« Le froid modifie la trajectoire des poissons » de Pierre SZALOWSKI. Notes de lectures.

Que se cache-t-il derrière ce long titre ?

Un enfant d’une dizaine d’année face à la séparation de ses parents, qui implore le ciel de lui venir en aide,Il ne veut surtout pas être  partagé entre son père et sa mère, devenir un demi-enfant à chaque garde alternée. Ce divorce, ne doit pas de décider sans lui et arrive le  verglas à Montréal.

Au fil des jours le verglas congèle tout, il va nous transformer tout ce petit monde : une ribanbelle de voisins, dont les relations de voisinage étaient espacées, voire inexistantes.

Le titre nous le devons au personnage de Boris le Russe mathématicien qui travaille sur une théorie de topologie sur la trajectoire de ses poissons d’eau chaude. Il y a Julie la danseuse de bar, Alexis le meilleur ami du narrateur de 10 ans qui vit seul avec son père, Simon et Michel très discrets.

Les titres des chapitres ont le mérite d’être clair :

– La nature humaine se révèle dans la merde.

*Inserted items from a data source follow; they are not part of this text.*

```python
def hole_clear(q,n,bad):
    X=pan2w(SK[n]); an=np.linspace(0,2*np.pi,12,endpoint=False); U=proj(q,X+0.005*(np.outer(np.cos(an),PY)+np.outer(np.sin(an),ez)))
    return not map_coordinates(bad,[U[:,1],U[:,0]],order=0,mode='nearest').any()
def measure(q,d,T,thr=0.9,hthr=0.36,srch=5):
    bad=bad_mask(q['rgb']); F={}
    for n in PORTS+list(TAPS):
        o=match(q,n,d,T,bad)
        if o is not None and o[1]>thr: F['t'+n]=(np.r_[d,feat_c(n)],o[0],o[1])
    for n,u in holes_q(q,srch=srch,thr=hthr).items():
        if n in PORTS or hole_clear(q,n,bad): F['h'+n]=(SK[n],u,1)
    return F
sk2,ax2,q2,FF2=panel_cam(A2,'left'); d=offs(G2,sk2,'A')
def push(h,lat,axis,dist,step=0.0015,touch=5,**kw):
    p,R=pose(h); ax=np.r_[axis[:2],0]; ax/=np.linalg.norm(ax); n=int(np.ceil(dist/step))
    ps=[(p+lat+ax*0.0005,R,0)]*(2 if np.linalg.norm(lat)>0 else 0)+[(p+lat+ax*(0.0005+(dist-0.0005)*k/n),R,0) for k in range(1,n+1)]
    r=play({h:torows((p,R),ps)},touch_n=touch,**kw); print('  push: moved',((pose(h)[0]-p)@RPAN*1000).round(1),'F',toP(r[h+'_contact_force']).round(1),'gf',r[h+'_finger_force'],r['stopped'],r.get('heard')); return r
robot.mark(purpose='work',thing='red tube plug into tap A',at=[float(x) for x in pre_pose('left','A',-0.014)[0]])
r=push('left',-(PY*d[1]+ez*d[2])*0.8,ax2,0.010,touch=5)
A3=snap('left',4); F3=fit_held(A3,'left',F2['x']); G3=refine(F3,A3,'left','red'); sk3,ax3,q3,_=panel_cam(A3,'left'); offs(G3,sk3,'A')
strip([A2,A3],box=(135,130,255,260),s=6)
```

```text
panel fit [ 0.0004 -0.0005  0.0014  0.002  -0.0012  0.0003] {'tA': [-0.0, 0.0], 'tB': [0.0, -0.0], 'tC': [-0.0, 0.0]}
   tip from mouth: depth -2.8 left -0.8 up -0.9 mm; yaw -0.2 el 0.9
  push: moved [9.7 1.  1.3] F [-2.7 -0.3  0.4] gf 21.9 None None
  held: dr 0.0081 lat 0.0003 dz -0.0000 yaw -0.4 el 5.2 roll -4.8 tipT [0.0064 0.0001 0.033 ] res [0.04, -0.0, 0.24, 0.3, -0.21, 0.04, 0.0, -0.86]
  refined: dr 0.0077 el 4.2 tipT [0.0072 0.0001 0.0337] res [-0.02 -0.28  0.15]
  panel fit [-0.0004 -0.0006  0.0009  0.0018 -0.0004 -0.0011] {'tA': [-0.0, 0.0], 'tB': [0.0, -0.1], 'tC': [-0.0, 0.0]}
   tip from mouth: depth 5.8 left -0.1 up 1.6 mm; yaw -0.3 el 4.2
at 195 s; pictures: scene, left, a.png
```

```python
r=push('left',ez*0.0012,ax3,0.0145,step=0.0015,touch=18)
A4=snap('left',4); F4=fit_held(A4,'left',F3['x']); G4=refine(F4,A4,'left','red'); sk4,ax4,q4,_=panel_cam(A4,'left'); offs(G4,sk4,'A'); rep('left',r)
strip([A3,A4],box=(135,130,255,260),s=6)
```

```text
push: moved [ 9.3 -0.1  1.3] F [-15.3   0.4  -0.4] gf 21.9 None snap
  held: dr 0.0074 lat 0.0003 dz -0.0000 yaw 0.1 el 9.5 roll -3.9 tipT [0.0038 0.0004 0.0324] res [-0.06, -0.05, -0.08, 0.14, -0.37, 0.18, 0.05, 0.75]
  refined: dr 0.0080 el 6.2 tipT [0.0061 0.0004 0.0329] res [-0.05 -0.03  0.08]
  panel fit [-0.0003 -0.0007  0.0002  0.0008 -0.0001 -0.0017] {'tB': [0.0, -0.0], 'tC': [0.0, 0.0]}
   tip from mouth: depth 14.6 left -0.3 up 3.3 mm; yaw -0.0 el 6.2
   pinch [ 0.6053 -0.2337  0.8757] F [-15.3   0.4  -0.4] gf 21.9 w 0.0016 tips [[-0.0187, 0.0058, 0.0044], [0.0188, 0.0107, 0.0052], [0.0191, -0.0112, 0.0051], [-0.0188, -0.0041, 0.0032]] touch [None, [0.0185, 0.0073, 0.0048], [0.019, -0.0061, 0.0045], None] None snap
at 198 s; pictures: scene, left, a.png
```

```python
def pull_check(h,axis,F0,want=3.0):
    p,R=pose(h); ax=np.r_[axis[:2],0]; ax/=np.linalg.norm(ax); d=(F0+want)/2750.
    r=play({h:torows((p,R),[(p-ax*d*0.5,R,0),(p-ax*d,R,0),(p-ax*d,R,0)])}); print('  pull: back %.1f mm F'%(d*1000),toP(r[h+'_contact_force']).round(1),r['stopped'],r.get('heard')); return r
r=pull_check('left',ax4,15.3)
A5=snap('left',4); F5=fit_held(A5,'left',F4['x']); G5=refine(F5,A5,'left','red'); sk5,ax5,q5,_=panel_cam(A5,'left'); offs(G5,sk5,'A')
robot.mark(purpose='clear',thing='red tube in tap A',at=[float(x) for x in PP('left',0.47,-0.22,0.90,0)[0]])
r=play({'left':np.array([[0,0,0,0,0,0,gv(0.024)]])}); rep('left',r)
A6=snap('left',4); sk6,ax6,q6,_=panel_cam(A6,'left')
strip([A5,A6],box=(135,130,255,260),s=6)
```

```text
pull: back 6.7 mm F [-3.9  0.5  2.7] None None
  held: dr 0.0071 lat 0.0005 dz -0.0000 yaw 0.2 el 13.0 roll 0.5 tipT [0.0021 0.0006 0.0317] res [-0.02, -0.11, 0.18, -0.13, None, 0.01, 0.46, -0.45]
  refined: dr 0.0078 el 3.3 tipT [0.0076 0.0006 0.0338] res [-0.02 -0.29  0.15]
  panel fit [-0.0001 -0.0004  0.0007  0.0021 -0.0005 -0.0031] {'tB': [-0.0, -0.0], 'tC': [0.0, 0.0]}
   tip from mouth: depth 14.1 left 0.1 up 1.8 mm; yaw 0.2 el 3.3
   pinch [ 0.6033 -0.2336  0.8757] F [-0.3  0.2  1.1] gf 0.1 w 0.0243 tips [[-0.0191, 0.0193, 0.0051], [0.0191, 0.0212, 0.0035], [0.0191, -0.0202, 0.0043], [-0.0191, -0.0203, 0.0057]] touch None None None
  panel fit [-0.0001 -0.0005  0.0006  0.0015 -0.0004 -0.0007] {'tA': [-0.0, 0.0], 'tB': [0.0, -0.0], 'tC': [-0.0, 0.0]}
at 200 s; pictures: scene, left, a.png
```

– Dans la vie chacun pour soi.

– Personne ne comprend tout.

– C’est grâce à la faute de la nature.

Je ne les cite pas tous. Ceux là m’ont bien plu, ainsi que cette phrase  » C’est comme la vie, des petits gestes peuvent entraîner des grandes choses ».

Ce verglas a gelé la vie d’avant de tous ces voisins, les a collé les uns aux autres par un effet de solidarité, et au dégel les liens sont restés.

Cette histoire est une leçon d’optimisme, d’amour, d’humanisme.

– Neuf ans plus tard :

 « Je ne vous ai jamais dit mon prénom…/./ je voulais simplement, que mon histoire puisse appartenir à tous les enfants qui voudraient se faire entendre. » Que la vie soit belle ainsi. »Pierre Szalowski.